Türkiye için Nükleer Savaş Başlıkları
İlginç bir şekilde, Genel Kurul'dan kısa bir süre önce, Türk Cumhurbaşkanı nükleer silahlar hakkında konuşmaya başladı ve bazı devletlerin savaş başlıkları olduğu gerçeğinden memnun olmadığını, ancak Türkiye'nin de sahip olmamasından da memnun olmadığını söyledi.
Erdoğan’ın “Bize nükleer silahlar üretmeye çalışmayın diye söyleniyor fakat ben onlara komşumuz olan ve bu silahlarla herkesi tehdit eden bir İsrail örneği veriyorum. Bunu kabul etmiyorum ”sözlerine vurgu yapılıyor.
Erdoğan’dan Türk devletlerine: Hükmetmeye hazır olun!
Son birkaç hafta içinde Türk liderin bu bağlamda bir kaç kez konuşmasının önemine vurgu yapılan yazıda bu yeni dünya düzeninin Türkçe konuşan devletlerle kurulacağının söylenmesinin altı çiziliyor.
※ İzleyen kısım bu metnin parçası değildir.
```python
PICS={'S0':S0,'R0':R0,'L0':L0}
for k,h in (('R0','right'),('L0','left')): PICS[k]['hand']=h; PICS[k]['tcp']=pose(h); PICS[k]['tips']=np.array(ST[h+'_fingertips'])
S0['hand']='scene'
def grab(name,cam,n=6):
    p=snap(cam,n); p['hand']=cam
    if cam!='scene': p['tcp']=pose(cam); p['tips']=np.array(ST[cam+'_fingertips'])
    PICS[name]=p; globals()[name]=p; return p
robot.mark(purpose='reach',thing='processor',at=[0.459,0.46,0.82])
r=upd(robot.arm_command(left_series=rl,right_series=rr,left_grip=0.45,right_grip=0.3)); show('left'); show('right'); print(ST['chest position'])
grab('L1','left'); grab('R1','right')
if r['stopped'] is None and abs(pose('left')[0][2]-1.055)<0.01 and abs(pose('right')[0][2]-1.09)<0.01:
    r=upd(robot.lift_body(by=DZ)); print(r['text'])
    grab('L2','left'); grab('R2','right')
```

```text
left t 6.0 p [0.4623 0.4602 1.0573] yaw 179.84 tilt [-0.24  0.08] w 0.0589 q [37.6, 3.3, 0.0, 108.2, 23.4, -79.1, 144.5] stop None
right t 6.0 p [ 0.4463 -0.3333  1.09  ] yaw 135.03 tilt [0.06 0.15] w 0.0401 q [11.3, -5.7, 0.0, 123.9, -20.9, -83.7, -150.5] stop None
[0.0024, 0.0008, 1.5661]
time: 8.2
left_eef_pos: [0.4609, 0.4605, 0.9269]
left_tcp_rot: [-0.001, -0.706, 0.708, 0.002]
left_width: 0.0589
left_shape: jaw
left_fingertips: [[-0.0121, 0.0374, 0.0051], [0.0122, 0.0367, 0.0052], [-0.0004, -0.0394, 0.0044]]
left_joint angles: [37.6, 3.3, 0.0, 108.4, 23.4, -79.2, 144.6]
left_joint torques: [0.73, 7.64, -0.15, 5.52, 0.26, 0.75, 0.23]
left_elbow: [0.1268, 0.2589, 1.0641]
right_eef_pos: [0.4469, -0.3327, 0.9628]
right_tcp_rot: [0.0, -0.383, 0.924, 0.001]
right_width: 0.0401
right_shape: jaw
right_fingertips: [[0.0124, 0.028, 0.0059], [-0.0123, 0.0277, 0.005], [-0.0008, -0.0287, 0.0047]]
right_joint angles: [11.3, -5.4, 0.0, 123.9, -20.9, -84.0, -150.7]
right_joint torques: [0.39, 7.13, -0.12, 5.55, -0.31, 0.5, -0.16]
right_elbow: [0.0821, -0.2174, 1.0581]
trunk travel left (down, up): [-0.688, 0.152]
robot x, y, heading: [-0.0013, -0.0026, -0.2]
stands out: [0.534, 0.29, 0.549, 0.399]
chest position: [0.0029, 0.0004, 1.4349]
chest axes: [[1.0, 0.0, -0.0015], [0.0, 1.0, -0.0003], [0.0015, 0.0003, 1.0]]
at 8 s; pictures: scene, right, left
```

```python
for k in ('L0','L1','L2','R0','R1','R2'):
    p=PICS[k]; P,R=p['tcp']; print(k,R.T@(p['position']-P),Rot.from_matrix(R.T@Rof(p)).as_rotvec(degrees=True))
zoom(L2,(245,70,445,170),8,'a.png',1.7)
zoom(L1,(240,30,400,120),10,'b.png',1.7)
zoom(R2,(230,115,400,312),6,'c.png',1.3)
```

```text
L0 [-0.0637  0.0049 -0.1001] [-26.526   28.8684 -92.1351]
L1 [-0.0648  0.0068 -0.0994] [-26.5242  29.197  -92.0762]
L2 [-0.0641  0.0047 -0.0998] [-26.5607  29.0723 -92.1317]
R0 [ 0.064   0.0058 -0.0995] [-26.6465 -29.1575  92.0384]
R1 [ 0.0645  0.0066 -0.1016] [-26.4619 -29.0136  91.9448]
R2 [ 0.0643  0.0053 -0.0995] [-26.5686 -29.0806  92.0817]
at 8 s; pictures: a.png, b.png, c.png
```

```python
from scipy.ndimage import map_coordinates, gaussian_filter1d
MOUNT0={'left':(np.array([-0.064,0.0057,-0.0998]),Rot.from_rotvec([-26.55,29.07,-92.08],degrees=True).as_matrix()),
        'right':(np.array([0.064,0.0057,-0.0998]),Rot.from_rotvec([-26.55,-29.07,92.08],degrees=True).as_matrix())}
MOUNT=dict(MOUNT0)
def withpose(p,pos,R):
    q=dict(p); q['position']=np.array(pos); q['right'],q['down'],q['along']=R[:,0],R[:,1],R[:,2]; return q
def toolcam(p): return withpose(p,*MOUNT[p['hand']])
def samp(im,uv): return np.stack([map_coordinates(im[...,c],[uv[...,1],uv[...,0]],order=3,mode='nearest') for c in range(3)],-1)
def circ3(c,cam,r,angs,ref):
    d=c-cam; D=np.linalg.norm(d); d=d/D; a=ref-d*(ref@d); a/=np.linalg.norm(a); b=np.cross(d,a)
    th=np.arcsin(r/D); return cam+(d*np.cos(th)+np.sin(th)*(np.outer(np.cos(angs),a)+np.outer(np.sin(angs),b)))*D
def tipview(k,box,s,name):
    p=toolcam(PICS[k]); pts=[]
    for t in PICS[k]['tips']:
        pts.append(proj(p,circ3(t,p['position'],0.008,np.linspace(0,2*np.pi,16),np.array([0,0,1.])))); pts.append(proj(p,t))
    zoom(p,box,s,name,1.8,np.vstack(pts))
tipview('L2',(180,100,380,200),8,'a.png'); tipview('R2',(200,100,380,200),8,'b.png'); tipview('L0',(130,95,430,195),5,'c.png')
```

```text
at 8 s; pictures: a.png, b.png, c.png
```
Erdoğan’ın ‘Allah'ın izniyle, elbette, koronavirüse karşı savaşı kazanacağız. Ve sonra yeni bir dünyanın gerçeğiyle yüzleşeceğiz. Bu nedenle bir yandan enfeksiyonla mücadelemizi sürdürürken, diğer yandan salgını takip eden döneme hazırlık yapmalıyız’ sözleri değerlendirilerek Türk lider ne yapıyor? Sorusunu soruyor ve cevap olarak da Erdoğan’ın konuşmalarına dayanarak; ‘Erdoğan nükleer silahlar BM Güvenlik Konseyi üyesi ve yeni dünya düzeninin süper gücü ile Türk dünyasının lideri olmak istiyor’ yorumunda bulunuluyor.